Improving efficiencies will remain necessary to compensate for the tight labor market. Post said companies need to learn to do more with fewer workers and will not be able to hire their way out of production or distribution situations anymore.
He noted that while pay is important, so is company culture and retention; businesses need to keep these aspects in mind both to attract and keep employees.
Macroeconomic Trends
Twelve out of 12 leading indicators are declining, but it is a relatively mild decline to date said Post. This means there will decelerating growth in 2022. U.S. gross domestic product (GDP) will see its growth ease, reaching a flat level by mid-2023. The rate of growth is expected to pick up again in the second half of 2023 and into 2024.

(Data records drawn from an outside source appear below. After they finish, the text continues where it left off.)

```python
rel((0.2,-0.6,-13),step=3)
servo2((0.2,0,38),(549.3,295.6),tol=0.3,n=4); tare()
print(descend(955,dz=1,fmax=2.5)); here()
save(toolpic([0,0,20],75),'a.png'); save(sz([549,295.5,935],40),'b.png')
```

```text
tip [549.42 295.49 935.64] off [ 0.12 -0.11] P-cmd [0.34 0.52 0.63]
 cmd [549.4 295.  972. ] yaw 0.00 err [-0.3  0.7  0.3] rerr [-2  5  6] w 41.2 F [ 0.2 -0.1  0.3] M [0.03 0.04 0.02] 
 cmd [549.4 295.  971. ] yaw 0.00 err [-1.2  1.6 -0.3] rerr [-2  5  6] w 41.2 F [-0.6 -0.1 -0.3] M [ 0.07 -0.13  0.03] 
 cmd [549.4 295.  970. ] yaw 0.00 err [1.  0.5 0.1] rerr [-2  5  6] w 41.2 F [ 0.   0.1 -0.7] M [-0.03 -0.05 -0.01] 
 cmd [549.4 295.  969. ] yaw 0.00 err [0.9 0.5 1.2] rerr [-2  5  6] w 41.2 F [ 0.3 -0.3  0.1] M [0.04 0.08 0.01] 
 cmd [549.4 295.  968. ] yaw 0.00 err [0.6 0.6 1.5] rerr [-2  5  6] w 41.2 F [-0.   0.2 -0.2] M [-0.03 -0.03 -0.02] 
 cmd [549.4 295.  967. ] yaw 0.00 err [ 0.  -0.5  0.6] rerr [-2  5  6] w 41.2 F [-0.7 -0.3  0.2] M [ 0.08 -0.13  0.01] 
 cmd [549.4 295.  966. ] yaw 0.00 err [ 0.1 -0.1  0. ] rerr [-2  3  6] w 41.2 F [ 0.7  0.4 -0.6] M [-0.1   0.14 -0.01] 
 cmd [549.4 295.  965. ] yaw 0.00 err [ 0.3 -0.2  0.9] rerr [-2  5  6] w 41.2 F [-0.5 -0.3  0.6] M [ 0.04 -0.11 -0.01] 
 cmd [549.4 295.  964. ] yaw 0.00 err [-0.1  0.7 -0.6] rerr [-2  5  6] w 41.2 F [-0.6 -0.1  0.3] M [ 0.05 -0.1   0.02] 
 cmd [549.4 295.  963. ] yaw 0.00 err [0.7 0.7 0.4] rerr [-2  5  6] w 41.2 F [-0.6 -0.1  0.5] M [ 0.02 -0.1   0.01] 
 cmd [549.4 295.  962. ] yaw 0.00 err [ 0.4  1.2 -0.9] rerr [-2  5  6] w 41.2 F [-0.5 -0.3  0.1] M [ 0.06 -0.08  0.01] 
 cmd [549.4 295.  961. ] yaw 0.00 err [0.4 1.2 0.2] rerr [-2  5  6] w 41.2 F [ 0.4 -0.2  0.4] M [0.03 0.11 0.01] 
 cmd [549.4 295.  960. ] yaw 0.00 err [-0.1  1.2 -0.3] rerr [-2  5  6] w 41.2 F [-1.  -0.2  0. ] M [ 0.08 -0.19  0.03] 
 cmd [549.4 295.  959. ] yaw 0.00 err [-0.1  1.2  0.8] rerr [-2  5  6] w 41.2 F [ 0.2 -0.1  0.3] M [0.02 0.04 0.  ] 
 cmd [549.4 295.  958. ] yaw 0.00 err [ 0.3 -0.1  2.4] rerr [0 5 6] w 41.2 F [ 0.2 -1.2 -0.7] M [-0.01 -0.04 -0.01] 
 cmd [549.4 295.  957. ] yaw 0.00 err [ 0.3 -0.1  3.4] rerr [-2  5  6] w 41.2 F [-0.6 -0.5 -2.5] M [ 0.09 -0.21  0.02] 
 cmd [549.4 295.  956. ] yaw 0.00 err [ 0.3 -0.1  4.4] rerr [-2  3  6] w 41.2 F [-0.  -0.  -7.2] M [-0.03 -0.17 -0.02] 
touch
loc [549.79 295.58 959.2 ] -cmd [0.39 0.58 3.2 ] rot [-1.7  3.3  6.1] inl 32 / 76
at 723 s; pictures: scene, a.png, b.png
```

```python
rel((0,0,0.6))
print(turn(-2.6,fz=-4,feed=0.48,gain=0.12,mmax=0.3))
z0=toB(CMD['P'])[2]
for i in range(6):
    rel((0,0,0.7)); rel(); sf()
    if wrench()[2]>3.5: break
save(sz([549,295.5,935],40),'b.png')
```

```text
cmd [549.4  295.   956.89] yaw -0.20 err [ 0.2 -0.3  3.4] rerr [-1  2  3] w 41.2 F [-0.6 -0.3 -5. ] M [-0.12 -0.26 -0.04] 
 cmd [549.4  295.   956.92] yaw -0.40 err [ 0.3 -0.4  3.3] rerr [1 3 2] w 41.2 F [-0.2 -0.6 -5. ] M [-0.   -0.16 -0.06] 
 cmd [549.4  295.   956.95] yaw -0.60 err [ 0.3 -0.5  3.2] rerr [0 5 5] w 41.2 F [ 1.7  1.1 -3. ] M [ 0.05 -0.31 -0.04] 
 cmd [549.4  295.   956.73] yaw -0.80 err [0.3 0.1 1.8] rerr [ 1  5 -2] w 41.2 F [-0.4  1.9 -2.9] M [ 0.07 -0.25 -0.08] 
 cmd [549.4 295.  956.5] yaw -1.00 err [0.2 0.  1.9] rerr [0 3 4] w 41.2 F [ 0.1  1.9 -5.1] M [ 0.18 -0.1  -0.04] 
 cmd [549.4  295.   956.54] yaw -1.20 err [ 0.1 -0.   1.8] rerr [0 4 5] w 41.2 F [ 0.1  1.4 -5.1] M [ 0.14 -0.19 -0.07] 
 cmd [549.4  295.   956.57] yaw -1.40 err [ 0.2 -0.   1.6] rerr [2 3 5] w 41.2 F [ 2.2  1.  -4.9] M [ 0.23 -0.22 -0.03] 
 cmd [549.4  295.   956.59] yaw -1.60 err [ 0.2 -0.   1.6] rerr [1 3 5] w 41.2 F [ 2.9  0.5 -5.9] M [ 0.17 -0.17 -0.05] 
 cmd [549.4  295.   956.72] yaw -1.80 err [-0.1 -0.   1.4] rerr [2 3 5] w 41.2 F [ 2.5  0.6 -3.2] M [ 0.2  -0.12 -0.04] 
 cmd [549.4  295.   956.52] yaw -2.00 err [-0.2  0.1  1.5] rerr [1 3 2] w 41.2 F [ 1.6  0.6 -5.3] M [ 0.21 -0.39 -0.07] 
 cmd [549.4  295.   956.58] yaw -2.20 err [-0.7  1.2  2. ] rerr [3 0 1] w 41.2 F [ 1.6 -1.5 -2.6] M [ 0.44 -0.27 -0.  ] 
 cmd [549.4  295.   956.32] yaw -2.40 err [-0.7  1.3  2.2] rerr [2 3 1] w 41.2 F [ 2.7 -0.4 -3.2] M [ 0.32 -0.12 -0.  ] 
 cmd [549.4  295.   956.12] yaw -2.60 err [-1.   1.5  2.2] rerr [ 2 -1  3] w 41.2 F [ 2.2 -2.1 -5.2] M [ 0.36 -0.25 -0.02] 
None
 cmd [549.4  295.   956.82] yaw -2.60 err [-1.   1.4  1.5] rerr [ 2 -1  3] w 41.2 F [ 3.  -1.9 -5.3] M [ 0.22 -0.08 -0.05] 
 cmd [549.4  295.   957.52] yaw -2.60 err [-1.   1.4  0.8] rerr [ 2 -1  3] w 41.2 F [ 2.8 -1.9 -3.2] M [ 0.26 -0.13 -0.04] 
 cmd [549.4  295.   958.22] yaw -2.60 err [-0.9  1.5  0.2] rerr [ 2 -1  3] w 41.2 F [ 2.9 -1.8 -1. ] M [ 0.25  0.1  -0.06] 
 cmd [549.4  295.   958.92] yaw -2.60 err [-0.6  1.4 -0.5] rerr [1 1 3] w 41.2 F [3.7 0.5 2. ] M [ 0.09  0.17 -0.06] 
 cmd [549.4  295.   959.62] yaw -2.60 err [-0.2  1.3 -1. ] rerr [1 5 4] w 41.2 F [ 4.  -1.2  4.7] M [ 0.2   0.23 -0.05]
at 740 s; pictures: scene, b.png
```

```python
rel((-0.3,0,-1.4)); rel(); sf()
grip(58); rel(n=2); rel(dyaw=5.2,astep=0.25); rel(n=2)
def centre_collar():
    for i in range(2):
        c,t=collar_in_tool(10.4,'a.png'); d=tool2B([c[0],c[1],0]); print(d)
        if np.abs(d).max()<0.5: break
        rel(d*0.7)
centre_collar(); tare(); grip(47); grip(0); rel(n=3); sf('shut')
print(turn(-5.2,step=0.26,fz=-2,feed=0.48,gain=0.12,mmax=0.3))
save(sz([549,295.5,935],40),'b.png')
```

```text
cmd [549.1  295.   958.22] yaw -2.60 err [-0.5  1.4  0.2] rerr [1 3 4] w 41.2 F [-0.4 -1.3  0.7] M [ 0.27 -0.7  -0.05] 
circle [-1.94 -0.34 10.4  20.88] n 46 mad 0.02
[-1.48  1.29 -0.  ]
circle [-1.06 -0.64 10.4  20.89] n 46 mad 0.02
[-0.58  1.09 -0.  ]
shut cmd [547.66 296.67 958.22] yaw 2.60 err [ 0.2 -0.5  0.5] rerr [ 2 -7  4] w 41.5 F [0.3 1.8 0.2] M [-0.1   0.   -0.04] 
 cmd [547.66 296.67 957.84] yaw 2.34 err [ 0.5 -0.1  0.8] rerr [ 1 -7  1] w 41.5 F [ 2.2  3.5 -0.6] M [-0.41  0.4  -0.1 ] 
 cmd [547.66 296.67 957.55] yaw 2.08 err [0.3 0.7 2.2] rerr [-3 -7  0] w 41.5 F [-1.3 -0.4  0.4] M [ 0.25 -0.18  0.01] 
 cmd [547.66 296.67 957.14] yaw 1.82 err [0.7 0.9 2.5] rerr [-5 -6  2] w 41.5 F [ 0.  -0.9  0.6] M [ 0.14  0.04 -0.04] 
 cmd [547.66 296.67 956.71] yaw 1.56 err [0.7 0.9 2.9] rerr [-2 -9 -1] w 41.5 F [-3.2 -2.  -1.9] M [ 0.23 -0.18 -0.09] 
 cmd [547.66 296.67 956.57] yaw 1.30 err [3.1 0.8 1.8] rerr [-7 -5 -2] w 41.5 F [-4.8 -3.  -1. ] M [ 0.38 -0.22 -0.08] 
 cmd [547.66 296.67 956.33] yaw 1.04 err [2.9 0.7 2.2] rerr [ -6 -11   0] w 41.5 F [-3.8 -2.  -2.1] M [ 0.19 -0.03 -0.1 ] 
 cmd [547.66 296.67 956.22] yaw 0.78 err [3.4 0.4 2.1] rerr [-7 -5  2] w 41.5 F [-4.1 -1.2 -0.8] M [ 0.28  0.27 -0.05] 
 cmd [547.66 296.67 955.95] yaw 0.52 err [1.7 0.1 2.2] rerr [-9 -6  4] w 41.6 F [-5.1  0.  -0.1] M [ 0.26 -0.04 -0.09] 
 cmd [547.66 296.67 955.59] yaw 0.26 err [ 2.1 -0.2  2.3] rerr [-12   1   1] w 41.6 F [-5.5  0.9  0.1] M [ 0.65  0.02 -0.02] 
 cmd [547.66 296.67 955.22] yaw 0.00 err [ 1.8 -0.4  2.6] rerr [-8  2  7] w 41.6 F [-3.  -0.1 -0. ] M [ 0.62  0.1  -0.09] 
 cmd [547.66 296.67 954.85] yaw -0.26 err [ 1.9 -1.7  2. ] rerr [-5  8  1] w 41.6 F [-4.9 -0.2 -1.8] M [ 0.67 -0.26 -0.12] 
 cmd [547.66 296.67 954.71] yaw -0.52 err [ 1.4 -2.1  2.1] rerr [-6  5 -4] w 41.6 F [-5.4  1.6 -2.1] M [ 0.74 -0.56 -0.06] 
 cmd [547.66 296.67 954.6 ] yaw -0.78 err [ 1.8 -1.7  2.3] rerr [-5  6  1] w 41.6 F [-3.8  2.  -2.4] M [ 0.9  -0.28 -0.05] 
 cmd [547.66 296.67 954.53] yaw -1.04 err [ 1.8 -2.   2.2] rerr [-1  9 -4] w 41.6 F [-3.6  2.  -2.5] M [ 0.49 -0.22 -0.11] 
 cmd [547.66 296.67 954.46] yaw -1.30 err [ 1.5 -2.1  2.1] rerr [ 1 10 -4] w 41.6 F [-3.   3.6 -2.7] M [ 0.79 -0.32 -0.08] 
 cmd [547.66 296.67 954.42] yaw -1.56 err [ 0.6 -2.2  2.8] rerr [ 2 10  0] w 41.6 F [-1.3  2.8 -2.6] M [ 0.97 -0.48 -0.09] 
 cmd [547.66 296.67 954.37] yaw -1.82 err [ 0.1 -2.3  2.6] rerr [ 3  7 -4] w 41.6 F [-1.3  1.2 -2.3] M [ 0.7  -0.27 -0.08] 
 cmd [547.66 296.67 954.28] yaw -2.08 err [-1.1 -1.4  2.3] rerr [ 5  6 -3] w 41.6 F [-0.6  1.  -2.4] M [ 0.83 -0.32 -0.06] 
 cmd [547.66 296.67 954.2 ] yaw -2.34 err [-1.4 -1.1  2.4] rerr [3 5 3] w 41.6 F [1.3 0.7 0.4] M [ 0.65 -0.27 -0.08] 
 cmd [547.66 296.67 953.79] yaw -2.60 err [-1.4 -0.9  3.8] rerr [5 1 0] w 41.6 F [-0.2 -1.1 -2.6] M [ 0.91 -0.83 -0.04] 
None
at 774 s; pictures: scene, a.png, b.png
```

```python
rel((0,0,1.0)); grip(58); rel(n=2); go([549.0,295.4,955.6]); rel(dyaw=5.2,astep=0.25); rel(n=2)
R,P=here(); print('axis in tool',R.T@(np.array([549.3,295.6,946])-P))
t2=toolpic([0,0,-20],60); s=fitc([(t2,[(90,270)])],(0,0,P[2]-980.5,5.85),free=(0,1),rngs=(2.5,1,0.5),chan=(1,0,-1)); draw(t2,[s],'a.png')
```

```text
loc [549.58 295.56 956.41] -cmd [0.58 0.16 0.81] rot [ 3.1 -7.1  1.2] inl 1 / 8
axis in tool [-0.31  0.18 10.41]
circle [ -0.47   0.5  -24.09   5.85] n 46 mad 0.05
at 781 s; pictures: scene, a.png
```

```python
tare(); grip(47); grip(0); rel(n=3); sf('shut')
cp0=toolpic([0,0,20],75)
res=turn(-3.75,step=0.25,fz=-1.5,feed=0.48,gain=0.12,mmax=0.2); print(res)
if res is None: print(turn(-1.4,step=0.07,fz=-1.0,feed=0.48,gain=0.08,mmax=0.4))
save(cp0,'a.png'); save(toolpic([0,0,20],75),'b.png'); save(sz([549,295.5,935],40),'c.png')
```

Strong consumer spending will be the main economic driver. Retail sales are up 20.9% year-over-year and are forecast to continue at a strong rate. U.S. consumers are in a strong position as they do not have as high a debt load as in years past, enabling them to spend and put money into the economy.
Business to business spending, as measured by Nondefense Capital Goods New Orders, is tracking very well for fluid power manufacturers’ sales said Post. A double-digit growth rate can be seen in new orders and the business confidence index trend is positive as well, though future trajectories show there will be some deceleration.
ITR does not expect a recession in the near future. Spending is expected to remain positive, and the tight labor market means there will be more investment in capital equipment to produce the goods people want. Inflation will be a factor as well. As noted previously, while it is expected to go down, the market will still be more inflationary than what many are used to, which will impact the business-to-business spending trend.
Industrial Production will continue its growth trend as well, which will be good for the fluid power industry. Capital Goods, New Orders are up 15.1% year-over-year but up 11.6% on a quarterly basis, which Post said indicates a slower growth environment.
If summarizing the U.S. economy, he said businesses are in about as strong a financial position as they’ve been in the last few decades. Inflation and interest rate pressures will have their impacts, but consumers and businesses are in strong financial situations which will enable them to weather these impacts. And business opportunities will remain positive for many.
Business margins are doing well. Confidence is easing, but overall people are still placing orders, which Post said is good news for today and the future as well.